Prospore membrane growth is defective in ysw1Δ mutant. (A) AN120 (wild-type) and TC504 (ysw1Δ) were transformed with 424-G20 (GFP-SPO20^51-91), and prospore membranes were visualized during sporulation. (B) The numbers of small prospore membranes per cell (left) and mature prospore membranes per cell (middle) or spores per ascus (right) were counted. These categories correspond to cells in early meiosis II, late meiosis II, and postmeiosis, respectively. (C) AN120 (wild-type) and TC504 (ysw1Δ) carrying 424-G20 (GFP-SPO20^51-91) were sporulated and analyzed by time-lapse fluorescence microscopy. Each image is a projection through a deconvolved image stack. The numbers indicate the time elapsed, in minutes. Scale bars (A and C), 5 μm.

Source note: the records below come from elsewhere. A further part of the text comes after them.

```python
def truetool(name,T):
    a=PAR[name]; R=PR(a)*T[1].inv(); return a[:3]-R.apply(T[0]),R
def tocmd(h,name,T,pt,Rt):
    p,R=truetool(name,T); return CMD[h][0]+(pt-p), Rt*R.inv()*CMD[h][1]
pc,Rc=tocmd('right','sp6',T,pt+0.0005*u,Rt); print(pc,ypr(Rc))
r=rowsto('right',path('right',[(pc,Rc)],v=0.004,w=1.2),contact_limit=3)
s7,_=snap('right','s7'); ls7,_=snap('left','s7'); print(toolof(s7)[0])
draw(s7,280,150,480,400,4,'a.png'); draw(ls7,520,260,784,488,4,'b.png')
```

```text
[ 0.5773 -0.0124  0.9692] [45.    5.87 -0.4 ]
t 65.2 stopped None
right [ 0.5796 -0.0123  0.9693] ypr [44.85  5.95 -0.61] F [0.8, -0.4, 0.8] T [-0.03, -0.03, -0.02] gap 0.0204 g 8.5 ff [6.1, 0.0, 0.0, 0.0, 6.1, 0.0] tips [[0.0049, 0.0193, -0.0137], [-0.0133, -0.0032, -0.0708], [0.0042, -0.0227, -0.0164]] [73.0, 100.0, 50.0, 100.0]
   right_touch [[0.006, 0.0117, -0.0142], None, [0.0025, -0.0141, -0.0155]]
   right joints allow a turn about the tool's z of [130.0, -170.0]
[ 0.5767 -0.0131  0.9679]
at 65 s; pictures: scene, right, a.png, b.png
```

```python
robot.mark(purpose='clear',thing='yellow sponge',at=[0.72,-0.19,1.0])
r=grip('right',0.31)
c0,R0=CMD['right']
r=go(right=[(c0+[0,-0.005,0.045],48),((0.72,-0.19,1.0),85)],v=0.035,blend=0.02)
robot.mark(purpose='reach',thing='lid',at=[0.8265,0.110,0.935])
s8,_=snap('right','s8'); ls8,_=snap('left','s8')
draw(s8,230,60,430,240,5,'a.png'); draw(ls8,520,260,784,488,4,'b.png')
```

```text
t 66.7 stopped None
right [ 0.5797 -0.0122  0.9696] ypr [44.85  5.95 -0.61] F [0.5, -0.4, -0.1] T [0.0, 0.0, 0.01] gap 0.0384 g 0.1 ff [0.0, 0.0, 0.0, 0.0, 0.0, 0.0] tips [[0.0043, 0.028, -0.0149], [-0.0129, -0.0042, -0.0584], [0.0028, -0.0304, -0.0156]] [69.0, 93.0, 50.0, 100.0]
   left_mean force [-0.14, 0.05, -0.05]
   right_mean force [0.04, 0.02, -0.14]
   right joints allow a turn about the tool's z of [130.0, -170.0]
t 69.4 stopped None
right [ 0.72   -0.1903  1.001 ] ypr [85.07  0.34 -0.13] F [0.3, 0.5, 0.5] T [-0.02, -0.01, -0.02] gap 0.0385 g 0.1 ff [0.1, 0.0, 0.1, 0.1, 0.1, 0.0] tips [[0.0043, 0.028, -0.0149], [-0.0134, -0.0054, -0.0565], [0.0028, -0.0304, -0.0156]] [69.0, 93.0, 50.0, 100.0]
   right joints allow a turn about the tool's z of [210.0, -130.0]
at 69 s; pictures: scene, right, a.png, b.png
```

To further analyze the defect of ysw1Δ cells in prospore membrane formation, we performed time-lapse imaging. In wild-type cells, the extension of the four prospore membranes appeared coordinated (Fig. 5C and see Movie S1 in the supplemental material). In contrast, prospore membrane extension was slower and looked less coordinated in ysw1Δ cells (Fig. 5C and see Movies S2 to S5 in the supplemental material). Fewer than four prospore membranes extended in many asci, with the remaining prospore membranes stopped at the small round phase or earlier. These results indicate that Ysw1 is required for proper prospore membrane growth.